L’œuf de serpent
L’image de l’œuf originel est présente dans plusieurs traditions d’origine indo-européenne.
Dans l’Antiquité, les Orphistes (dont j’ai déjà parlé dans le blog, voir à ce sujet Un rite plurimillénaire) contestent et refusent les règles politico-religieuses de la cité grecque. Les récits de tradition orphique, dont on a trouvé des extraits sur des fragments de tablettes en os à Obia sur les bords de la mer Noire, placent à l’origine une puissance primordiale, le Temps ou la Nuit. De ces dernières vont sortir un œuf qui donnera à son tour naissance à Eros (le dieu de l’amour mais aussi le désir amoureux).

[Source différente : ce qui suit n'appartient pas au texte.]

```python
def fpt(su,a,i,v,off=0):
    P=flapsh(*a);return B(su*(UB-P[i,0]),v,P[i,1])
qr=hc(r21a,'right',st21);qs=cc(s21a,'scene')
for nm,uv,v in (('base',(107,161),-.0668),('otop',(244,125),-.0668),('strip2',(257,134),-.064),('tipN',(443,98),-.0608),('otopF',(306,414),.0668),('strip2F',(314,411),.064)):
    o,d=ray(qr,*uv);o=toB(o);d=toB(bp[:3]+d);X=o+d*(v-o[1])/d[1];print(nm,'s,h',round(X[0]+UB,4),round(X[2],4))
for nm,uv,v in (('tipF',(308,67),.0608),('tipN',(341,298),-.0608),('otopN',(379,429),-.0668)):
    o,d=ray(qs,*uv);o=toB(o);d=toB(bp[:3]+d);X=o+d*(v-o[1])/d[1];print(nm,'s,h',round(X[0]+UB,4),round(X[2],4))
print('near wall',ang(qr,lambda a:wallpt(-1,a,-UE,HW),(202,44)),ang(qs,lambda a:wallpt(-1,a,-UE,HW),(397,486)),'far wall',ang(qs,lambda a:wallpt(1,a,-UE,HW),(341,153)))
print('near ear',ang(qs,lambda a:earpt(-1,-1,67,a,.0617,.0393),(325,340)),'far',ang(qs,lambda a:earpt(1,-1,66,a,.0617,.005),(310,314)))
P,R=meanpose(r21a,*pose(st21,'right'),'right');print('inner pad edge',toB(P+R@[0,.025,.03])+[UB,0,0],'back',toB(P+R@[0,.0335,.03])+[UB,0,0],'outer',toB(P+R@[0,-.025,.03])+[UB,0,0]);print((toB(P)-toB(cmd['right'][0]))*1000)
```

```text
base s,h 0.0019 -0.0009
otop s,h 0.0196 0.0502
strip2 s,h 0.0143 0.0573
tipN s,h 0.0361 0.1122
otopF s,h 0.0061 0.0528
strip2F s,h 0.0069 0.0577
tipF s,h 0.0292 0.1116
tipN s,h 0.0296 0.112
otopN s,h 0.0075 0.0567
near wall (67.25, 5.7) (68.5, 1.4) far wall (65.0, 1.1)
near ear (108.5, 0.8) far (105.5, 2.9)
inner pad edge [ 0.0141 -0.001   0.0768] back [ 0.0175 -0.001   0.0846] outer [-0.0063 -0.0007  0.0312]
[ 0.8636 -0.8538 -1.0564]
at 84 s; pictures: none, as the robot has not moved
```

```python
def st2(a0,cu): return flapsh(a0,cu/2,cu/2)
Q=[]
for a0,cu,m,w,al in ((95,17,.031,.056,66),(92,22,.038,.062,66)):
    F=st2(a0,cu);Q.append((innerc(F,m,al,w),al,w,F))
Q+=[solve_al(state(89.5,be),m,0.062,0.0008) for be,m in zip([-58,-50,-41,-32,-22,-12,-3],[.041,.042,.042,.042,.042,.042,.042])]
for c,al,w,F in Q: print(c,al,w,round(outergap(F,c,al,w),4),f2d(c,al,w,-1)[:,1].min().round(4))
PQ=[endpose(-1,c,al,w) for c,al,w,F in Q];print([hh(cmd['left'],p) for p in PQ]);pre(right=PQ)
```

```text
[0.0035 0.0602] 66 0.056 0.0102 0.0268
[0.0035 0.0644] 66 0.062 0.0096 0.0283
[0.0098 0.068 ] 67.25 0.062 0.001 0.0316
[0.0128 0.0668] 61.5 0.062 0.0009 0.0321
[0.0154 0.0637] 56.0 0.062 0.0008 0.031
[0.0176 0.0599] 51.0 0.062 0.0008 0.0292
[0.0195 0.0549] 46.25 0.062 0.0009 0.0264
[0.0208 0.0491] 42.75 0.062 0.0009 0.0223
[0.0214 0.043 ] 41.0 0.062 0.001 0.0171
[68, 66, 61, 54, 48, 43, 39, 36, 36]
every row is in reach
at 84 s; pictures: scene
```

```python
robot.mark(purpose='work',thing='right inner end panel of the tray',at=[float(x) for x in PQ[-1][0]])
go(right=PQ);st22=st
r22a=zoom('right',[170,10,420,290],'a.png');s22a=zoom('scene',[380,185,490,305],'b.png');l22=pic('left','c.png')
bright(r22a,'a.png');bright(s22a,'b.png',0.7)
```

On peut imaginer que cette croyance soit un artefact de la mythologie pélasge, antérieure aux grecs, et dont le mythe rappelle sans équivoque celui des Orphistes. En effet, la grande déesse primordiale, Eurynomé créa l’Océan sur lequel elle se mit à danser. Puis à l’aide de la force du Vent du Nord (divinité) elle façonna un serpent nommé Ophion. Elle s’unit à lui puis se transforma en colombe. Elle couva alors sur les vagues l’œuf qu’elle avait pondu. Ophion s’enroula sept fois autour de cet œuf qui, en se brisant, donna naissance à tout ce qui existe.
De la même façon on trouve chez les peuples celtes une cosmogonie parallèle que les druides perpétuent à travers des rites. Pline l’Ancien témoigne de ses observations : « Il est une espèce d’œuf, oubliée par les Grecs, mais en grand renom dans les Gaules : en été, des serpents innombrables se rassemblent, enlacés et collés les uns aux autres par la bave et l’écume de leur corps ; cela s’appelle œuf de serpent. Les druides disent que cet œuf est projeté en l’air par les sifflements des reptiles et qu’il faut le recevoir dans une saie avant qu’il touche la terre. J’ai vu cet œuf : il est de la grosseur d’une pomme ronde moyenne et la coque en est cartilagineuse, avec de nombreuses cupules, comme celles des bras des poulpes. Il est célèbre chez les druides. On en loue l’effet merveilleux pour le gain des procès et l’accès auprès des rois… »
En Inde, de vieux textes en sanskrit évoquent un « cosmos en forme d’œuf ». L’étymologie du mot signifiant l’origine du cosmos (Brahmanda) peut se décomposer en deux termes sanskrits « Brahman » qui veut dire cosmos et « Anda » qui veut dire œuf.
L’image de l’œuf dans les traditions indo-européennes représente donc un archétype de la cosmogonie. Il se trouve à l’origine de la création de l’univers et dans les récits perpétuant le mythe fondateur du cosmos. Devenu symbole, il alimente les vieux mythes et les croyances populaires.